Other possibilities are that Ni²⁺ itself (better than Mg²⁺) combines with levofloxacin and results in inhibition of its uptake or that levofloxacin, a zwitterionic compound, uses some cation channel to enter the cellules and that cations competitively inhibit its uptake. It must be noted that in this context, levofloxacin differs considerably from pefloxacin, whose uptake is modestly and briefly (5 min) increased in the presence of Ca²⁺ (19).

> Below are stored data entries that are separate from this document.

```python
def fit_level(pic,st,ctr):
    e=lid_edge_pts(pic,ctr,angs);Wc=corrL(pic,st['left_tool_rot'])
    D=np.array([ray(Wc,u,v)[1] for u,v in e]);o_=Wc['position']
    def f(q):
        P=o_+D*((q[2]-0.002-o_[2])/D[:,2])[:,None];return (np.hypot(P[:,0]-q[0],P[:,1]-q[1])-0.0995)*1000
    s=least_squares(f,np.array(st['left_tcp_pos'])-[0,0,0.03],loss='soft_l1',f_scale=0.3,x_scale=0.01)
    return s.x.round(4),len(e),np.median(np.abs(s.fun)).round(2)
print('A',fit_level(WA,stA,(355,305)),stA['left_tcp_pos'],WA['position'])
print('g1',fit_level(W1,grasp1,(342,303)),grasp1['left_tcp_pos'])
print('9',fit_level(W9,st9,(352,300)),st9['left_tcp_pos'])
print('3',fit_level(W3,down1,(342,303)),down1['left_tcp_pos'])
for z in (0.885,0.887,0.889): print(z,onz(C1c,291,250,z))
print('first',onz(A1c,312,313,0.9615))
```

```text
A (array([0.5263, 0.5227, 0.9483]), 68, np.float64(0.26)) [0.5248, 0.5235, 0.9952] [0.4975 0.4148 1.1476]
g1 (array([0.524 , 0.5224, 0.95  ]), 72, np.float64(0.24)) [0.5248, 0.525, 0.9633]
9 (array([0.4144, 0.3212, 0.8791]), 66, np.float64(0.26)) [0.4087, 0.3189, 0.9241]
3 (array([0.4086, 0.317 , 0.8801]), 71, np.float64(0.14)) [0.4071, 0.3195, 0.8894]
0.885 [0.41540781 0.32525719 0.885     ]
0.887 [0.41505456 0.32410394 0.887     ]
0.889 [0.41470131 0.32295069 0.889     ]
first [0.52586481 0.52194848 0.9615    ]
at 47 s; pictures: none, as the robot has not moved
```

Other data that argue against an active transport process for levofloxacin uptake are those obtained after pretreatment of neutrophils with various agents which either stimulate (PMA, FMLP) or impair (H₇, staurosporine) various protein phosphorylation processes in the neutrophils. Pascual et al. (28) have reported that PMA slightly increased ofloxacin and levofloxacin uptake at 20 min, and Loo et al. (17) have observed a similar, even considerably stronger, effect for ciprofloxacin. Here we did not observe any significant effect of a 1- to 20-min pretreatment of PMA on levofloxacin uptake at 10 min, a time when the rate of uptake is optimal and should depend on an active process (if such a process exists). At the present time there is no clear explanation for this discrepancy; it is possible that the reactive oxygen species produced by PMA-activated neutrophils alter the fluoroquinolone structure and the associated fluorescence of these molecules, because both groups of investigators used this technique to measure drug uptake, or that PMA, by altering membrane fluidity, also favors drug uptake at longer incubation times.

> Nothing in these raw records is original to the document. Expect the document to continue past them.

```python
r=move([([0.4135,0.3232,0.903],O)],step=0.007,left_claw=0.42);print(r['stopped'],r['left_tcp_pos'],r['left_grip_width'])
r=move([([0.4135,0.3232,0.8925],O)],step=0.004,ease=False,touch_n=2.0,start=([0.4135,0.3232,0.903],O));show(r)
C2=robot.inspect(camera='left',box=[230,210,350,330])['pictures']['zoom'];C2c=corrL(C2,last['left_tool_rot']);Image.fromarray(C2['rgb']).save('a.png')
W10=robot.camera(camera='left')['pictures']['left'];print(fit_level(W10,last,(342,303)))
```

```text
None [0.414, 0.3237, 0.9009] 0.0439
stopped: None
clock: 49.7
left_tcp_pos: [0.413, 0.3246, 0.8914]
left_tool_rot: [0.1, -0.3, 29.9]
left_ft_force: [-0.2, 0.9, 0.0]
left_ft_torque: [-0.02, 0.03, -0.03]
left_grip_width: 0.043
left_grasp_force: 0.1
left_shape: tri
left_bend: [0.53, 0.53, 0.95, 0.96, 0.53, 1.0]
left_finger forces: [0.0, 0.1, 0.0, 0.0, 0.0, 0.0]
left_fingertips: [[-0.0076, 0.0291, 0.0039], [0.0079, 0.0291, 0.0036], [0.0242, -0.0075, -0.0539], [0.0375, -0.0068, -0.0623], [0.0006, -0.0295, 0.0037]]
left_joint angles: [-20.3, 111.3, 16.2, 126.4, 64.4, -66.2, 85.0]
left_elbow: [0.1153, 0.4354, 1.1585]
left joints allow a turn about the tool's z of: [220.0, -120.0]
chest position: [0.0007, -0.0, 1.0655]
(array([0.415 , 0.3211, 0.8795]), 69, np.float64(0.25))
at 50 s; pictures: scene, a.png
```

Other controversial data arise from the use of probenecid to block fluoroquinolone efflux. Some investigators have observed that probenecid, by inhibiting an organic anion transporter active in the J774 macrophage-like cell line, enhanced the accumulation of norfloxacin, thereby increasing the intracellular bioactivity of this drug (as well as that of ciprofloxacin) against Listeria monocytogenes (4, 31). Here we observed no effect of probenecid on levofloxacin accumulation or efflux (Fig. 7). Similar results have been obtained with pefloxacin and monocytes (19). Whether levofloxacin and pefloxacin do not use this transporter to egress from human phagocytic cells or this transporter is more active in immortalized cell lines such as J774 cells remains to be determined.

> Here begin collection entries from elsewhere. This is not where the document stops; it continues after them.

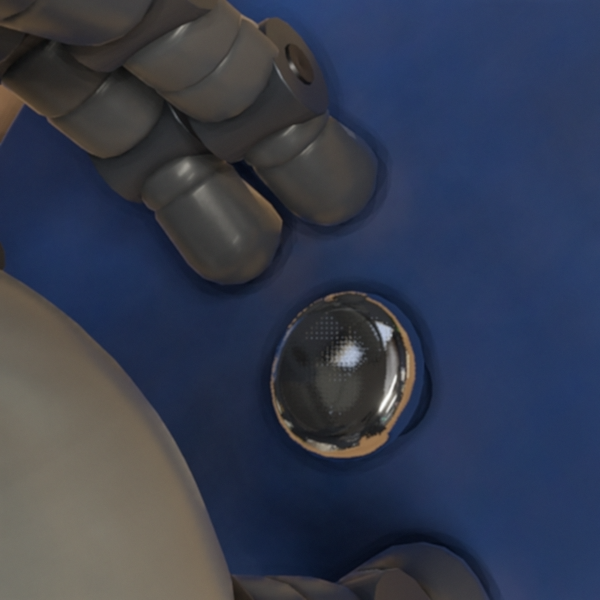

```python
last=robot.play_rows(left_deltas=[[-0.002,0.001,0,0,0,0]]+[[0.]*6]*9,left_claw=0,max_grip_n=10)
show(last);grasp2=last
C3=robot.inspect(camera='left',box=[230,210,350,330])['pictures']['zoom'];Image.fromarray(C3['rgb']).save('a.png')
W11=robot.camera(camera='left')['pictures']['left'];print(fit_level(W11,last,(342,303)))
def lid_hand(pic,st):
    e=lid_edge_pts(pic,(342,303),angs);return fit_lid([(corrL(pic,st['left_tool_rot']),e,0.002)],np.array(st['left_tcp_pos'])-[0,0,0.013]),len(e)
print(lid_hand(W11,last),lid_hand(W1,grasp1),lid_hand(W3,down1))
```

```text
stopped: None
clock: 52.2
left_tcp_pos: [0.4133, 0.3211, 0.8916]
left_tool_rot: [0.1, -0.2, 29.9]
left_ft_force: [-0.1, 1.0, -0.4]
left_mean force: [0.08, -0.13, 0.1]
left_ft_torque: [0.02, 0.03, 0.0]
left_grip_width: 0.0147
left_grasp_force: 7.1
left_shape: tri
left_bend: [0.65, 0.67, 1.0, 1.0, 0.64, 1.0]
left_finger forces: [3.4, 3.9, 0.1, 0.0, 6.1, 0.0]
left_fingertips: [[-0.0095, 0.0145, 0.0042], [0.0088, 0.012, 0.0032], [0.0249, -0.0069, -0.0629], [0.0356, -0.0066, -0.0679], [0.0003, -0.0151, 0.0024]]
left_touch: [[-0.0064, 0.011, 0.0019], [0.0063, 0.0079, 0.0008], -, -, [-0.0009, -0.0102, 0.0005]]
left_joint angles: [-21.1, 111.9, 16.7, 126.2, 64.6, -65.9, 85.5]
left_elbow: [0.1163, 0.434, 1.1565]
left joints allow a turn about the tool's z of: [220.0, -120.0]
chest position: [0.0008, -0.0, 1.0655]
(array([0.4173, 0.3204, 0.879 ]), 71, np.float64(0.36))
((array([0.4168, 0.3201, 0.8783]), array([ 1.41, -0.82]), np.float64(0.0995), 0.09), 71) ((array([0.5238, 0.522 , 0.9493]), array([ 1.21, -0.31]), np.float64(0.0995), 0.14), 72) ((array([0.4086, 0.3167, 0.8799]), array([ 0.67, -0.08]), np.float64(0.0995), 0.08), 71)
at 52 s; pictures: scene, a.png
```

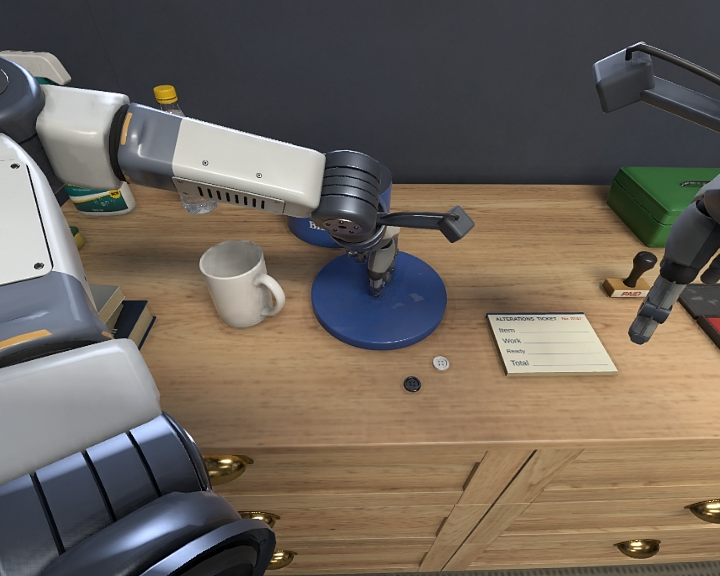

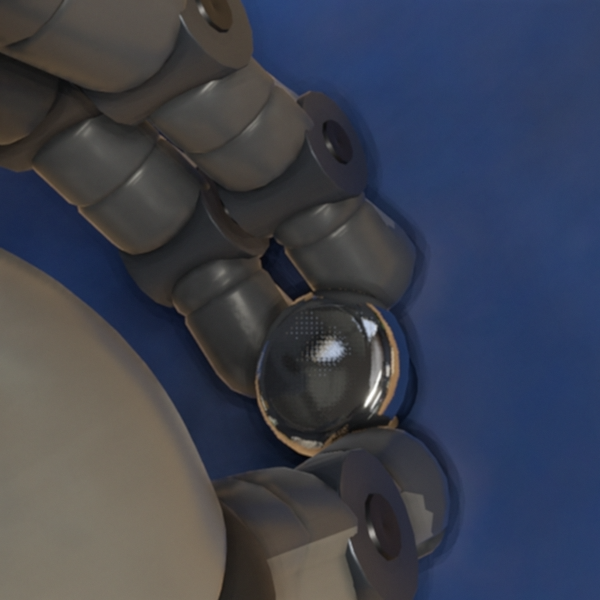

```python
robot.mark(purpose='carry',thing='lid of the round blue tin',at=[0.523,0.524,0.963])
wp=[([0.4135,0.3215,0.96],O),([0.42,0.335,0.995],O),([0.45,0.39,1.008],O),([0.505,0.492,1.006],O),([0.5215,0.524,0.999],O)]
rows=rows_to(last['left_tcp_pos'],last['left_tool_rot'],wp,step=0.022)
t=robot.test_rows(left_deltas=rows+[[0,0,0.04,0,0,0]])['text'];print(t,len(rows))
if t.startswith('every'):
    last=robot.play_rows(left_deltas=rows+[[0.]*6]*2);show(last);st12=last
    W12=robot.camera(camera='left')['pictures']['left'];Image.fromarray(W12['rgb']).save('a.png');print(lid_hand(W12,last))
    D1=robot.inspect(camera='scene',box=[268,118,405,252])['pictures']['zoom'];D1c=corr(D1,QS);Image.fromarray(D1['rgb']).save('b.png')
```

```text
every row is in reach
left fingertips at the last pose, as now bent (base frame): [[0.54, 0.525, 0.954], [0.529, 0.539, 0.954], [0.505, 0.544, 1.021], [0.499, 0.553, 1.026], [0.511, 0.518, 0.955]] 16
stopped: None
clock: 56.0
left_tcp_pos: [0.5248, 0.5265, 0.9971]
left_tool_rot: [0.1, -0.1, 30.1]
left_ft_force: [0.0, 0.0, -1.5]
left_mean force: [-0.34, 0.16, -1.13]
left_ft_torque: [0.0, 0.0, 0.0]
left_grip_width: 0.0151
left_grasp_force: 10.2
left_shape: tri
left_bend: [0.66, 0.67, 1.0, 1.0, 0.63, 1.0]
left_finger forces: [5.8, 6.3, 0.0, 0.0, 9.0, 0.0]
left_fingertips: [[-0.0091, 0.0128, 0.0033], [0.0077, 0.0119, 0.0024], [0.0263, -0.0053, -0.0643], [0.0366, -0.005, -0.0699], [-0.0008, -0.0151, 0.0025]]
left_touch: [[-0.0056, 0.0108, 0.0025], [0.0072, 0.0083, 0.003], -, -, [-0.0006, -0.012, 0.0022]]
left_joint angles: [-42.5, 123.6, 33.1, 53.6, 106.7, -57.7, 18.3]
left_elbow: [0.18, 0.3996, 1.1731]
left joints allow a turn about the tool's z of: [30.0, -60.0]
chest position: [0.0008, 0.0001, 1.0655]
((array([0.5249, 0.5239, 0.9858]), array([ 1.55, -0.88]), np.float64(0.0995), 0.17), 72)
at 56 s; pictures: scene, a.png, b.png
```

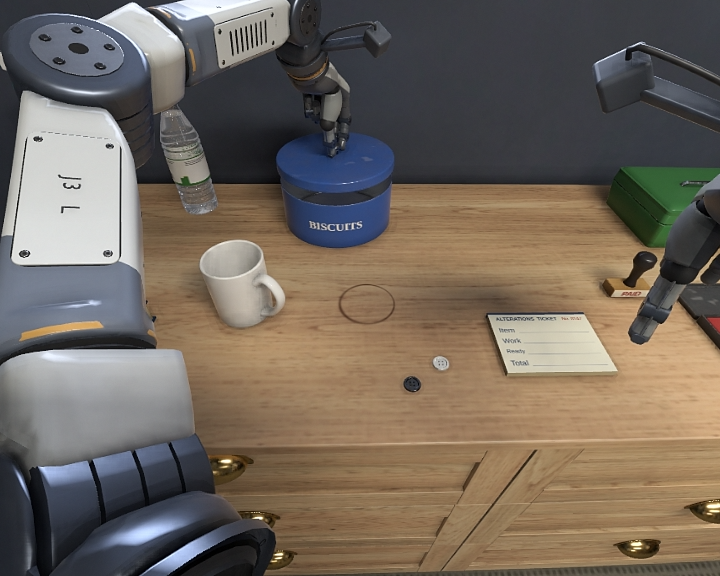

Another interesting hypothesis regarding the mechanism of the transmembrane transport of levofloxacin was the possible involvement of the multidrug transporter P glycoprotein (P-gP), a 170-kDa membrane glycoprotein which mediates the transport of a variety of lipophilic substrates including fluoroquinolones (6, 14, 29). However, the importance of this transporter for quinolones has been demonstrated in epithelial cells and cell lines only. Although a P-gP-like protein has been identified inside PMNs (16), a role of P-gP in the uptake of levofloxacin by PMNs is unlikely because the P-gP-reversing agent verapamil did not modify either the accumulation or the efflux of levofloxacin.

In conclusion, all the data reported here strongly support a passive accumulation mechanism of levofloxacin in human neutrophils. This moderate (four- to sixfold) but rapid accumulation may be of use in the eradication of intracellular susceptible pathogens, particularly those located in the cytosolic compartment.